Следующим открытием стали очки. У Камиллы были старые, в тонкой золотой оправе. Она носила их, когда работала с мелкими деталями — притирала пигменты, изучала водяные знаки под лупой, прокрашивала микроразрывы. Очки сползали на кончик носа, и она то и дело поправляла их, оставляя на дужках следы от пальцев.
Билетёр однажды увидел и… забыл, что хотел сказать.
Он сидел напротив, перекладывал бумаги — механически, потому что мысли ушли куда-то не туда. Смотрел на неё — поверх своих кадастров, поверх счетов, поверх всего своего железобетонного порядка. На то, как бликуют стёкла, как золотая оправа оттеняет рыжие пряди, выбившиеся из пучка.
— Что? — спросила она, подняв голову. И поправила очки — привычным жестом, указательным пальцем.
Он кашлянул. Отвёл взгляд. Вернул. Отвёл снова.
— Ничего, — сказал он — и голос предательски сел. — Ты… они тебе идут.
— Спасибо, — она улыбнулась краем губ, но он уже это заметил.
— Сними их, пожалуйста.
— Почему? — она наклонила голову, и очки чуть съехали вниз. Она не поправила.
— Мне трудно думать, — признался он после паузы. Пальцы его замерли на полпути к карандашу.
— О чём именно?
— О счетах.
— Ты шутишь?
Он не ответил. Только медленно выдохнул. Она сняла очки.
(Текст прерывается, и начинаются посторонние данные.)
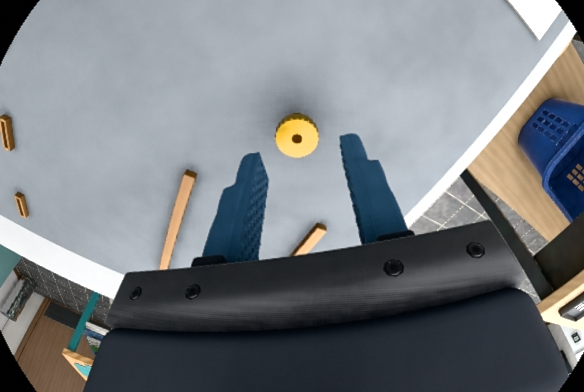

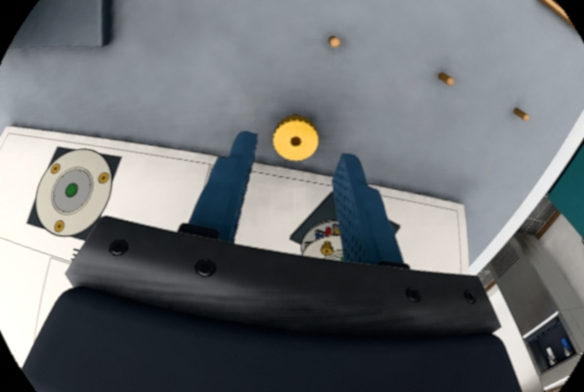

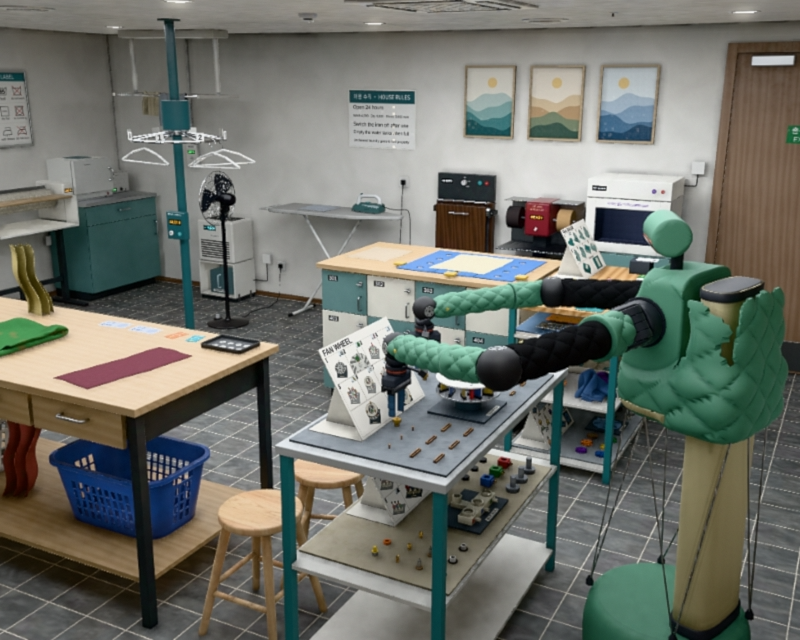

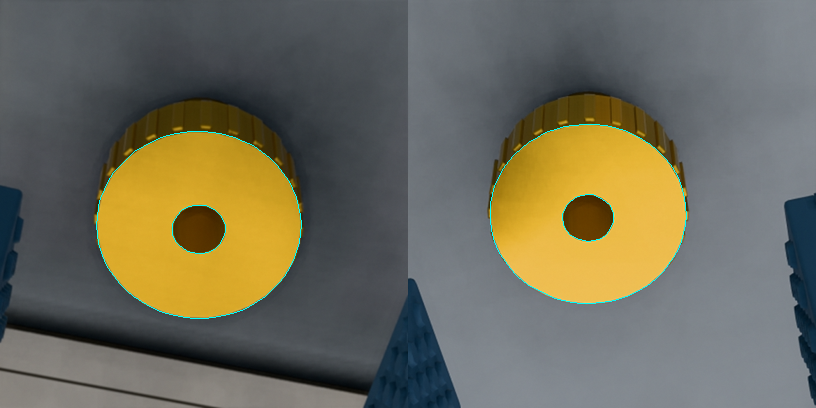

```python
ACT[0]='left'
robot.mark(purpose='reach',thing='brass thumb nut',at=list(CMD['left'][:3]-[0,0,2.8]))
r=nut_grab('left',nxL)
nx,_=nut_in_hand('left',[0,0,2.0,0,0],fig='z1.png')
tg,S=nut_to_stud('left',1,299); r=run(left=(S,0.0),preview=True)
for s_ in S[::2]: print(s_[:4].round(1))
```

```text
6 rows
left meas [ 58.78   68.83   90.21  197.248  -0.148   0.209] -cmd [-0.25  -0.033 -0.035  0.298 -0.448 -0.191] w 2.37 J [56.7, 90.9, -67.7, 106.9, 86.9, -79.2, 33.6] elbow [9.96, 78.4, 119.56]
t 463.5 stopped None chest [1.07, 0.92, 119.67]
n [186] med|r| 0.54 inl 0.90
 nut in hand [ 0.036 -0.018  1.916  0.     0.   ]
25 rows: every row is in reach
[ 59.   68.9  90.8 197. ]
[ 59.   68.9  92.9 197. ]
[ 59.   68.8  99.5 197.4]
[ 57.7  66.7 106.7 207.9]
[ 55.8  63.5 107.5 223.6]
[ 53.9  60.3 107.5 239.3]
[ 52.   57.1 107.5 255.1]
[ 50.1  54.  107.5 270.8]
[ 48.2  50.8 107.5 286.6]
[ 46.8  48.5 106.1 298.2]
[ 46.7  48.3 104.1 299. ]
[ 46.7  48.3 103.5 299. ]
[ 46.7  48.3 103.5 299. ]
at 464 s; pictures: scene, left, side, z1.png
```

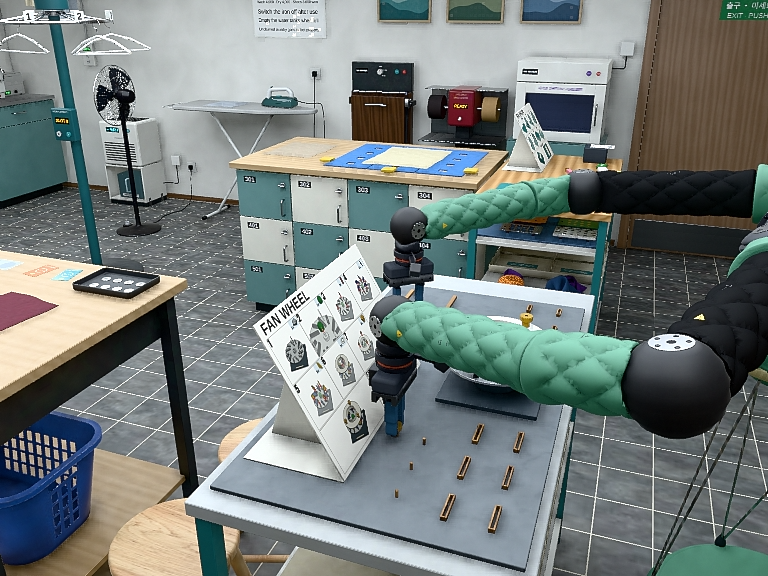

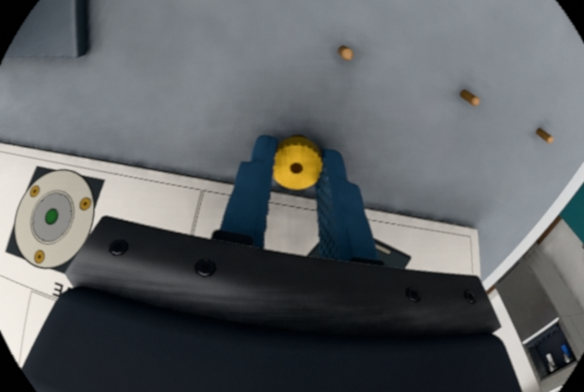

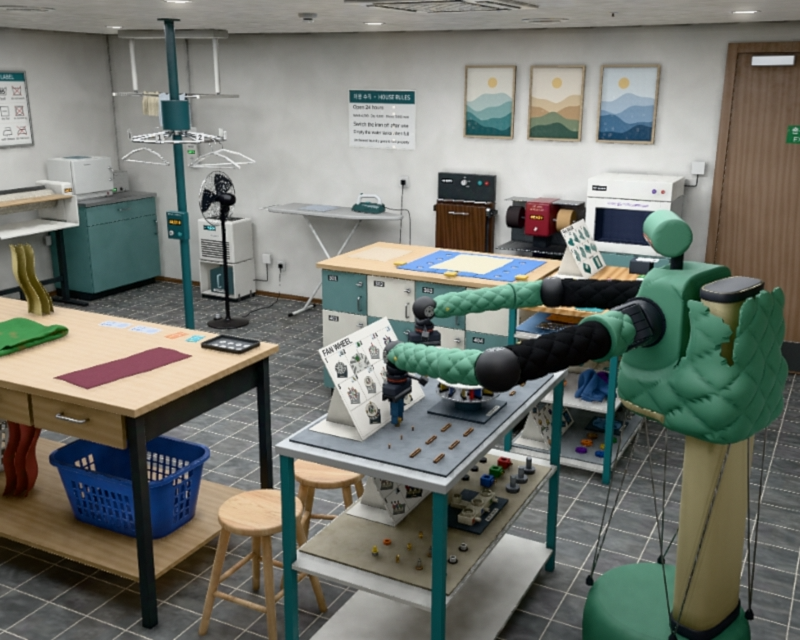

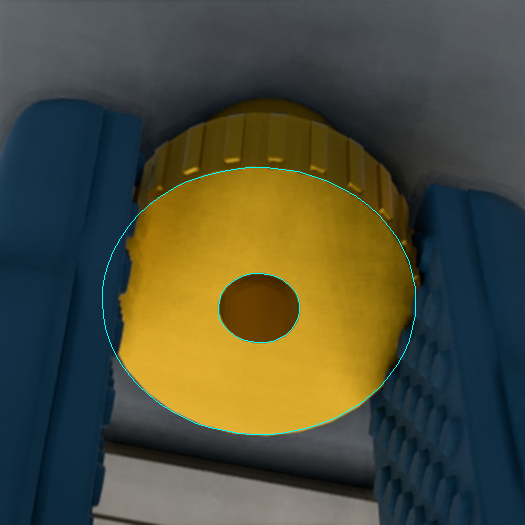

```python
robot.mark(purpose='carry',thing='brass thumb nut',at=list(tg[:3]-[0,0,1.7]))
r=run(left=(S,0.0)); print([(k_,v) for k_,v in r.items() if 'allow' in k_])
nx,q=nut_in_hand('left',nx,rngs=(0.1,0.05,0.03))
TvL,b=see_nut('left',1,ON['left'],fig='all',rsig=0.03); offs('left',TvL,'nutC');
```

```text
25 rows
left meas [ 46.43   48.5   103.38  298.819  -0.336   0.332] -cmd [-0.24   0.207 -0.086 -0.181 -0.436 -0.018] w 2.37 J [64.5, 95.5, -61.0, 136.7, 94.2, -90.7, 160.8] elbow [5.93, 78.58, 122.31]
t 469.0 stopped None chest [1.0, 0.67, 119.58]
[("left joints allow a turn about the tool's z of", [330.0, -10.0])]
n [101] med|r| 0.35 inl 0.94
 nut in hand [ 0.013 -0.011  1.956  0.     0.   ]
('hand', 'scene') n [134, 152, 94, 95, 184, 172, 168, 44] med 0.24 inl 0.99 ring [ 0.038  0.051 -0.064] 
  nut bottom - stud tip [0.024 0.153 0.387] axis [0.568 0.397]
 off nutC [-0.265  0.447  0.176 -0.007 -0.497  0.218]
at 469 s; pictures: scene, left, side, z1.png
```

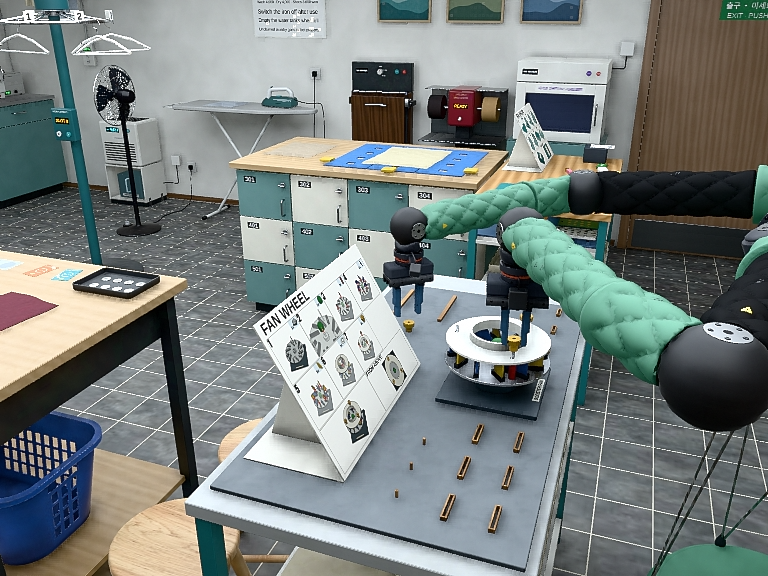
Но запомнила.
Теперь они стали её тайным оружием. Она доставала их не только для работы — иногда просто так, чтобы посмотреть на его реакцию. И реакция была каждый раз одной и той же: сначала замирание, потом взгляд — тяжёлый, долгий, который он не мог оторвать, потом лёгкое раздражение на самого себя за эту слабость.
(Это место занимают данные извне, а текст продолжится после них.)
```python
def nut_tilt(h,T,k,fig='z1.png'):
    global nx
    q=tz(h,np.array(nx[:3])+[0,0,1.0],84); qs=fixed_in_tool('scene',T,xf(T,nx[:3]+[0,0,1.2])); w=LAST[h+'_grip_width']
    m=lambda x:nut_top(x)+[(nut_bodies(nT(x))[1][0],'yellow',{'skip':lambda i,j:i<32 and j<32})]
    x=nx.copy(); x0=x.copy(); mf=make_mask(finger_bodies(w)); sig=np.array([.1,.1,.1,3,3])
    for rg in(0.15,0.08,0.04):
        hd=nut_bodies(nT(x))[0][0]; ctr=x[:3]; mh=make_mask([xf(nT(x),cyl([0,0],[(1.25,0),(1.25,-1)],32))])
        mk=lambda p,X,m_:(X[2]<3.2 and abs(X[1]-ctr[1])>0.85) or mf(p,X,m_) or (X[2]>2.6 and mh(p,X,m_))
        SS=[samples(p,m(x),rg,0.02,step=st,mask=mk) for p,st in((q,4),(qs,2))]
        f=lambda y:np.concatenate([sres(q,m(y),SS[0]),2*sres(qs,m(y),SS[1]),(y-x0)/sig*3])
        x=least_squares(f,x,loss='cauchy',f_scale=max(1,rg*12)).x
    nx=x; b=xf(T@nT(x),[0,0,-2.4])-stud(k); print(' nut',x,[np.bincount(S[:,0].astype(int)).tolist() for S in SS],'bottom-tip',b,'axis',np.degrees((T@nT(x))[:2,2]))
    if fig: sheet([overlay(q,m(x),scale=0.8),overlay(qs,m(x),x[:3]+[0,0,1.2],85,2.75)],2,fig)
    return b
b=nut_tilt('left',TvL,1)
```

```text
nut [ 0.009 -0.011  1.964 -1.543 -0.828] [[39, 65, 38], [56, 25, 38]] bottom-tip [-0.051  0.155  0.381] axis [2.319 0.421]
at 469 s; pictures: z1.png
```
Когда она хотела получить от него что-то, например, помочь с тяжёлой рамой — он делал это молча, но она чувствовала, как дрожит его рука, когда их пальцы соприкасались; или принести чай — он приносил, ставил кружку перед ней и отворачивался, чтобы она не видела его лицо, она надевала очки.
Работало безотказно.
— Билетёр, — говорила она, поправляя дужку — неспешно, с расстановкой, глядя на него поверх стёкол. — Не мог бы ты…
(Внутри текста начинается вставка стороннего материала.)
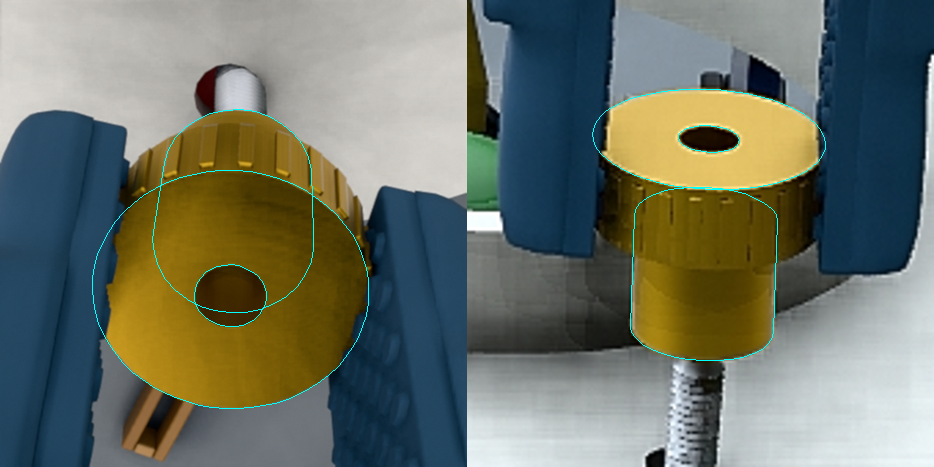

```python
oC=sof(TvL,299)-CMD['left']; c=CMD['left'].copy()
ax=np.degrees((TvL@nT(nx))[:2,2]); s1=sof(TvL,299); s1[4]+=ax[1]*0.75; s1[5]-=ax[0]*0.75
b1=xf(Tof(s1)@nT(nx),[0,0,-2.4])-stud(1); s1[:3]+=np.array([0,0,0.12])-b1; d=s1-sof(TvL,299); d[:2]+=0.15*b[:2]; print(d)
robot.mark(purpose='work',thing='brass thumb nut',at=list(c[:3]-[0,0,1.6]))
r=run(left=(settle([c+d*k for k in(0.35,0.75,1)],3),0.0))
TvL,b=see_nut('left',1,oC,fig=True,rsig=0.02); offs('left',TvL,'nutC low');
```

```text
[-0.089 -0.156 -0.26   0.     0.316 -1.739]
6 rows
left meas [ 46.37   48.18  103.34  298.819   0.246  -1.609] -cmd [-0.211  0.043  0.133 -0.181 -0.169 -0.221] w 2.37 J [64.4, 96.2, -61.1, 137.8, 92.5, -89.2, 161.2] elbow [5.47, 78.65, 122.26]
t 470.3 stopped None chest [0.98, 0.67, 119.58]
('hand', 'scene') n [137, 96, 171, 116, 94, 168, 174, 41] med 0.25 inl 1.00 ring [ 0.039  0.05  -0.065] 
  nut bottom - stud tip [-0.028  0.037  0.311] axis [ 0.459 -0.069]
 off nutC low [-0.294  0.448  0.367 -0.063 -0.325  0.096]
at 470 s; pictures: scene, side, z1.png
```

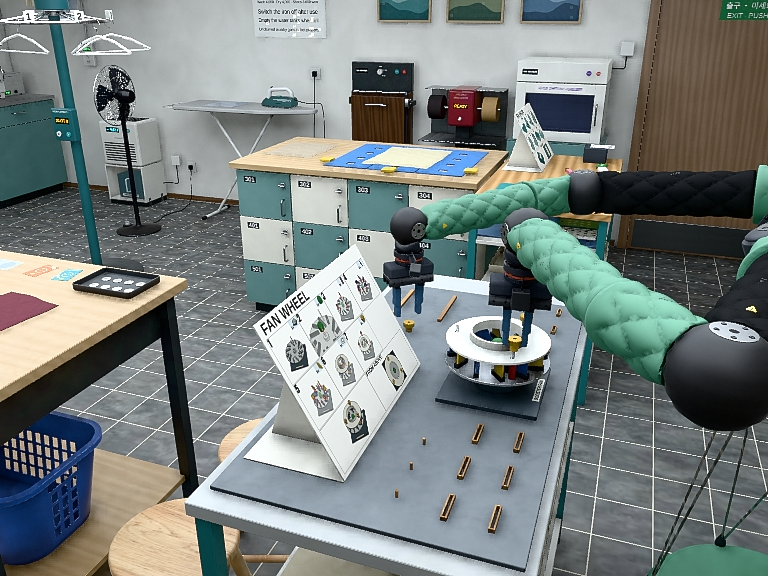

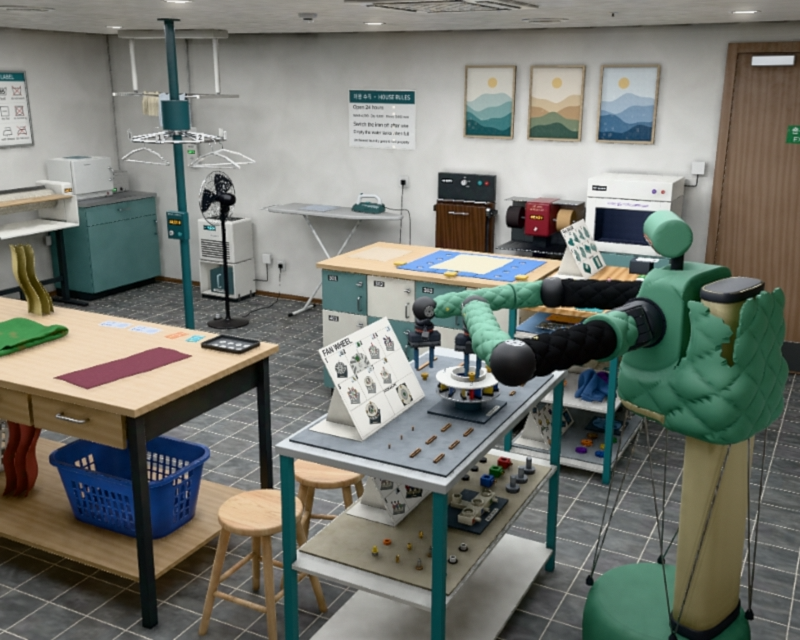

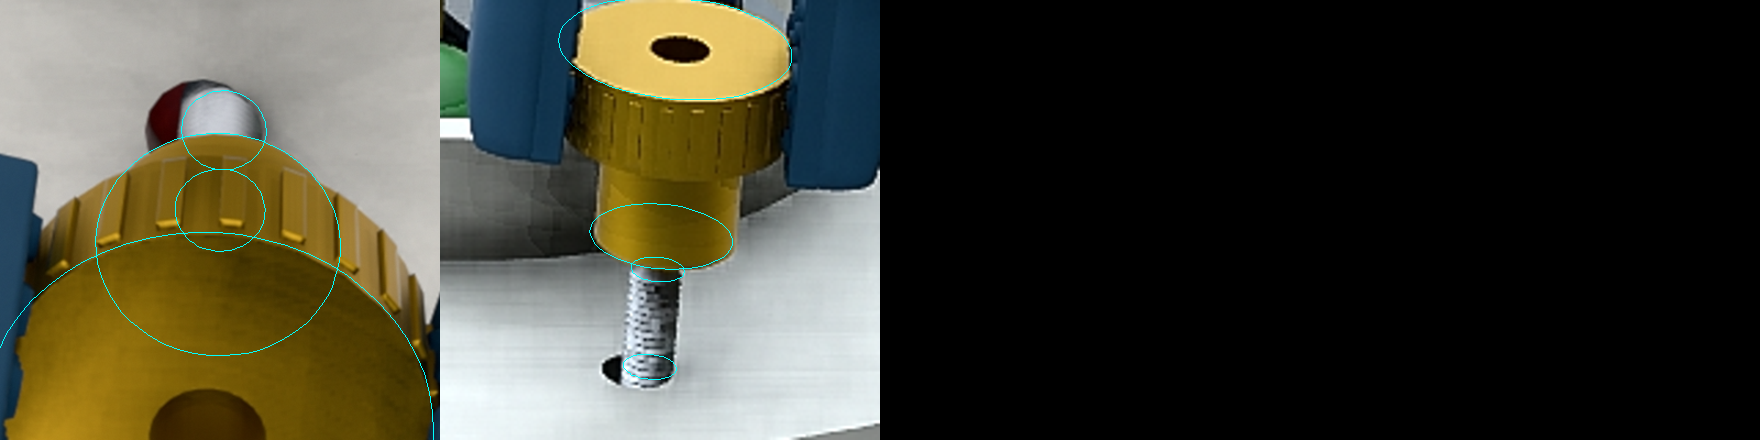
— Да, — перебивал он, не дослушав. В голосе — обречённость и раздражение одновременно. — Всё что угодно. Только сними их.
— Не сниму.
— Тогда не смотри на меня.
— Я должна на тебя смотреть, чтобы попросить.
— Пиши записки.
Она смеялась — негромко, но искренне. Он страдал — она видела это по тому, как напряжены его плечи, как пальцы сжимают перо, как он не может смотреть на неё дольше пары секунд, потому что иначе — потеряет нить.
— Ты улыбаешься, — заметил он как-то раз, когда она в очередной раз надела очки.
— Да, — кивнула Камилла.
— Тебе нравится меня мучить?
— Не мучить. Наблюдать.
— Есть разница?
— Для меня — да.
А однажды вечером она осталась в его вагончике.
Своей сменной одежды не взяла — то ли забыла, то ли не хотела брать, он не стал уточнять. Молча порылся в шкафу, протянул белую рубашку. Идеально выглаженную, с ровными швами и накрахмаленным воротничком — такую, которую он сам надевал под жилет, когда Шут требовал присутствия на представлениях. Она пахла воском и бергамотом — его запахом, который Камилла уже научилась узнавать с закрытыми глазами.
Она надела.
Рукава свисали ниже пальцев, подол доходил почти до колен. Ткань была тонкой, чуть прохладной — но быстро нагрелась от её тела. Камилла закатала рукава в три оборота, расстегнула две верхние пуговицы — так, чтобы воротник не душил, но и не сползал с плеча, — и вышла к нему. Он сидел за столом, перебирал бумаги. Одну папку отложил, другую взял — и замер, не донеся её до стопки.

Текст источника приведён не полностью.